JEFFERSON: D.C. Must Ensure HIV Treatment
Joe Jefferson, Director of Advocacy and Alliance Development for HealthHIV | 4/16/2014, 3 p.m.
The ongoing health care debate has been dominated by implementation of the Affordable Care Act and the issues plaguing the unsuccessful initial launch of the health insurance enrollment website. Largely absent from the debate, particularly on the local level, has been any meaningful discussion of those existing obstacles that stand in the way of sustained patient access to quality and affordable health care.
One such obstacle that has the potential to jeopardize the health of D.C. residents is the burdensome health insurer “prior authorization” process. Although it may sound obscure, health insurer use of prior authorizations has become ubiquitous and threatens patient access to proven treatments for a wide range of conditions.
If you’re taking a prescription medication, you’ve likely been subject to this “utilization management” technique. Prior authorization is an insurance carrier policy requiring doctors to obtain the insurance carrier’s approval before it will cover the cost of a particular prescription or procedure. In other words, insurance carriers substitute their own judgment for the judgment of doctors, and often will not pay for the medication that your doctor thinks is best for you.

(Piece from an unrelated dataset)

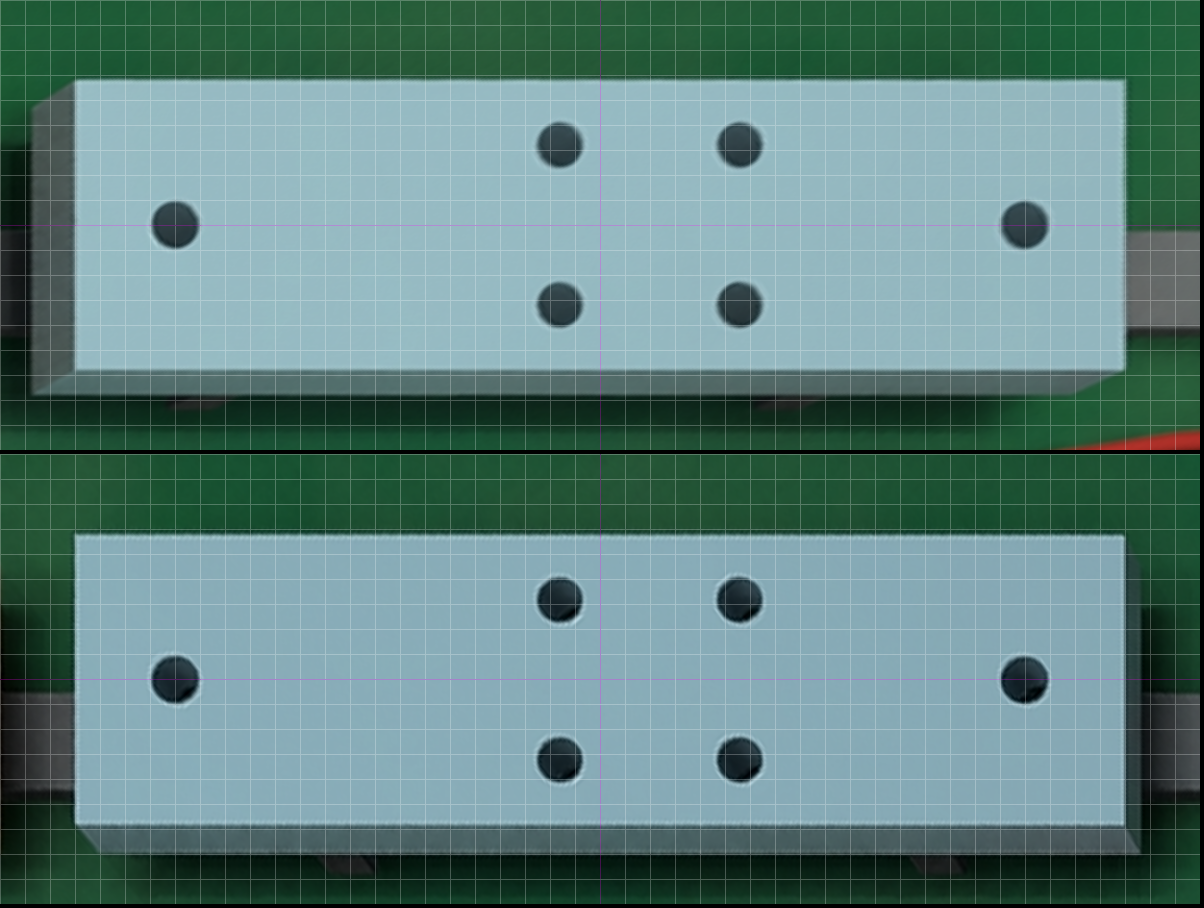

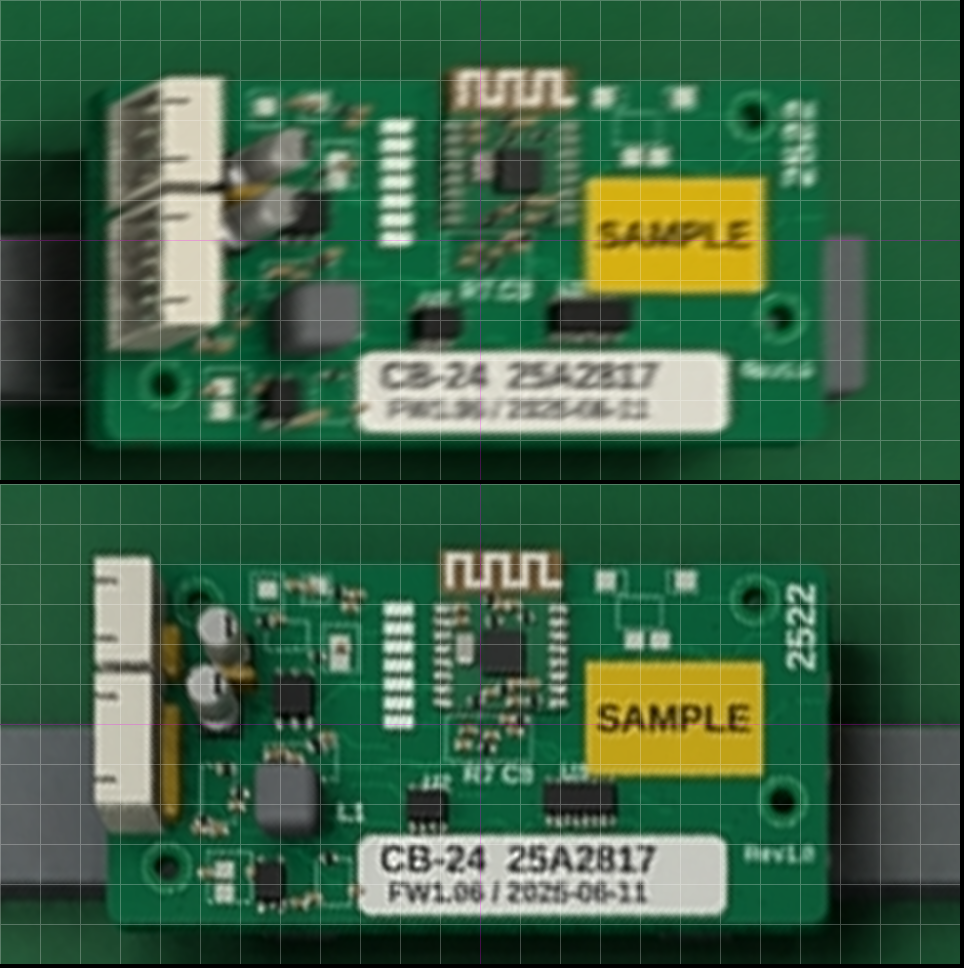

Recent surveys by the Medical Society of the District of Columbia and MedChi, the Maryland State Medical Society, indicate that nearly 95 percent of physicians have been subject to insurance company delays or denied treatments for their patients. An alarming 90 percent said they’ve been forced to change the way they treated a patient due to restrictions imposed by an insurance company.
The D.C. Council now has an opportunity to make commonsense reforms to the prior authorization process. By passing the Uniform Electronic Prior Authorization Act (B20-176), the D.C. Council can significantly streamline and modernize the prior authorization process in the District. First, the legislation would allow doctors to use electronics and other technology to more quickly gain the authorization needed from the insurer. Second, the bill would establish a fast-track appeals process to prevent patients from waiting days and weeks to hear if their insurance company will pay for the medication their doctor has already prescribed. And finally, these reforms would greatly reduce the time doctors spend contacting and interacting with the insurance company in order to gain approval for their treatment plan.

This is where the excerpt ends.